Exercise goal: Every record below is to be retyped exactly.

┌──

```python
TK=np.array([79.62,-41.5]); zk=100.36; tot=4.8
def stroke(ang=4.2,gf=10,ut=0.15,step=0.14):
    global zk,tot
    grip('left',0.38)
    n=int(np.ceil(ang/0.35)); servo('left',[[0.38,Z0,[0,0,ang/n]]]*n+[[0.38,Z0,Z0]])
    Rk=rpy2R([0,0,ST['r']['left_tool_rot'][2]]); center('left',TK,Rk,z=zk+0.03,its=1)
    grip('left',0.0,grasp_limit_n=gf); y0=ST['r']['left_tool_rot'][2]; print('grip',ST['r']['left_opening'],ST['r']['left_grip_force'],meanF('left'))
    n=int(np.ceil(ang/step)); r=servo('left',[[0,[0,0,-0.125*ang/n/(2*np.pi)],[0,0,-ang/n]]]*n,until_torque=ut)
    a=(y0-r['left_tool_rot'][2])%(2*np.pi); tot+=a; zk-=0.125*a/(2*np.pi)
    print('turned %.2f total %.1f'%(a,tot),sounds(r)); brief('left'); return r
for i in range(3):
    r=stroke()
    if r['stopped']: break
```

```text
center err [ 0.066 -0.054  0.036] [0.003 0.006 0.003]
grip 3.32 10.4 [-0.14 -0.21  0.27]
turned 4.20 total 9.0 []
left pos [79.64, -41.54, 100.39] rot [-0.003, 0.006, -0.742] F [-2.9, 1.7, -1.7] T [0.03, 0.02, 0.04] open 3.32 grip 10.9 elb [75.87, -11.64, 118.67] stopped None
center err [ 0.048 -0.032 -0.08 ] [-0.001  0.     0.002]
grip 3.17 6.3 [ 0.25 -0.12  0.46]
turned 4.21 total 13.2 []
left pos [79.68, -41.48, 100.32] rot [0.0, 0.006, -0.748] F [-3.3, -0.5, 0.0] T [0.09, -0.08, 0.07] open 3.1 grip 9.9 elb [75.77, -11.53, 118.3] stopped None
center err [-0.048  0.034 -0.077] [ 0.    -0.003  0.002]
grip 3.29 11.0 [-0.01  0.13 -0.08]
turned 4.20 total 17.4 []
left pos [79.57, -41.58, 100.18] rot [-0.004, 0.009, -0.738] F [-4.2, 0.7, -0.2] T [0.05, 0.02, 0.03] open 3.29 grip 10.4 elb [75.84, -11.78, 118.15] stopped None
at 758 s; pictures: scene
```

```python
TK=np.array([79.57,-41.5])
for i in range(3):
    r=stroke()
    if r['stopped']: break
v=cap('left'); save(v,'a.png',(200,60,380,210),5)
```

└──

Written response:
```python
TK=np.array([79.62,-41.5]); zk=100.36; tot=4.8
def stroke(ang=4.2,gf=10,ut=0.15,step=0.14):
    global zk,tot
    grip('left',0.38)
    n=int(np.ceil(ang/0.35)); servo('left',[[0.38,Z0,[0,0,ang/n]]]*n+[[0.38,Z0,Z0]])
    Rk=rpy2R([0,0,ST['r']['left_tool_rot'][2]]); center('left',TK,Rk,z=zk+0.03,its=1)
    grip('left',0.0,grasp_limit_n=gf); y0=ST['r']['left_tool_rot'][2]; print('grip',ST['r']['left_opening'],ST['r']['left_grip_force'],meanF('left'))
    n=int(np.ceil(ang/step)); r=servo('left',[[0,[0,0,-0.125*ang/n/(2*np.pi)],[0,0,-ang/n]]]*n,until_torque=ut)
    a=(y0-r['left_tool_rot'][2])%(2*np.pi); tot+=a; zk-=0.125*a/(2*np.pi)
    print('turned %.2f total %.1f'%(a,tot),sounds(r)); brief('left'); return r
for i in range(3):
    r=stroke()
    if r['stopped']: break
```

```text
center err [ 0.066 -0.054  0.036] [0.003 0.006 0.003]
grip 3.32 10.4 [-0.14 -0.21  0.27]
turned 4.20 total 9.0 []
left pos [79.64, -41.54, 100.39] rot [-0.003, 0.006, -0.742] F [-2.9, 1.7, -1.7] T [0.03, 0.02, 0.04] open 3.32 grip 10.9 elb [75.87, -11.64, 118.67] stopped None
center err [ 0.048 -0.032 -0.08 ] [-0.001  0.     0.002]
grip 3.17 6.3 [ 0.25 -0.12  0.46]
turned 4.21 total 13.2 []
left pos [79.68, -41.48, 100.32] rot [0.0, 0.006, -0.748] F [-3.3, -0.5, 0.0] T [0.09, -0.08, 0.07] open 3.1 grip 9.9 elb [75.77, -11.53, 118.3] stopped None
center err [-0.048  0.034 -0.077] [ 0.    -0.003  0.002]
grip 3.29 11.0 [-0.01  0.13 -0.08]
turned 4.20 total 17.4 []
left pos [79.57, -41.58, 100.18] rot [-0.004, 0.009, -0.738] F [-4.2, 0.7, -0.2] T [0.05, 0.02, 0.03] open 3.29 grip 10.4 elb [75.84, -11.78, 118.15] stopped None
at 758 s; pictures: scene
```

```python
TK=np.array([79.57,-41.5])
for i in range(3):
    r=stroke()
    if r['stopped']: break
v=cap('left'); save(v,'a.png',(200,60,380,210),5)
```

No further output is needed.